Technology, within the realm of magic, generally serves to generate experiences, subserviently living in the background until you call upon it to enact your physical feats. Think: Pepper’s Ghost, Legerdemain, Invisible Wires. However, throughout magic history, one field has successfully merged the two fields of technology and magic to both be presented within the spotlight: Automaton. Here is where technology occupies the stage, and it is the magician who works backstage. The automaton fulfills our fascination that the mechanical turk may somehow have a soul, and that is where the magic is created. We ask questions: Do we really have this power? Can we generate a machine that can act as a human? In the explorations we’ll have within illuminating the technical elements of magic, it is important to understand how it has functioned within the past so that we may understand how we may introduce it again now.
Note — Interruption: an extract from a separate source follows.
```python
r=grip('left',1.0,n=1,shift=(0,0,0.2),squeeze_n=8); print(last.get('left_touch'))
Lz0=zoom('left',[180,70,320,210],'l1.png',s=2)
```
Magic is inherently a cognitive, and therefore, mostly intellectual human pursuit. Without the perceptive flaws of a cognitive mind, magic would cease to function. To an omnipresent eye, magic is the exact series of both public and secret actions that comprise an effect. To the human eye, however, magic is a series of public action made possible by secrets. Just as a card trick has a human side to it as well as a technical side, it is interesting then, how in the automaton, the technical and human are one and the same. The mechanical face is made to resemble a human, and it’s actions are made to represent a magician or other performer. This experience in itself, while someone magical, can’t be strictly described as magic. However, what happens when this machine does something only a human can do? Such as improvise, or react to stimuli. How can a series of metal gears react to your every chess move? How can metal fingers locate your card within the deck? How can machine be transmuted into flesh?
— J.R.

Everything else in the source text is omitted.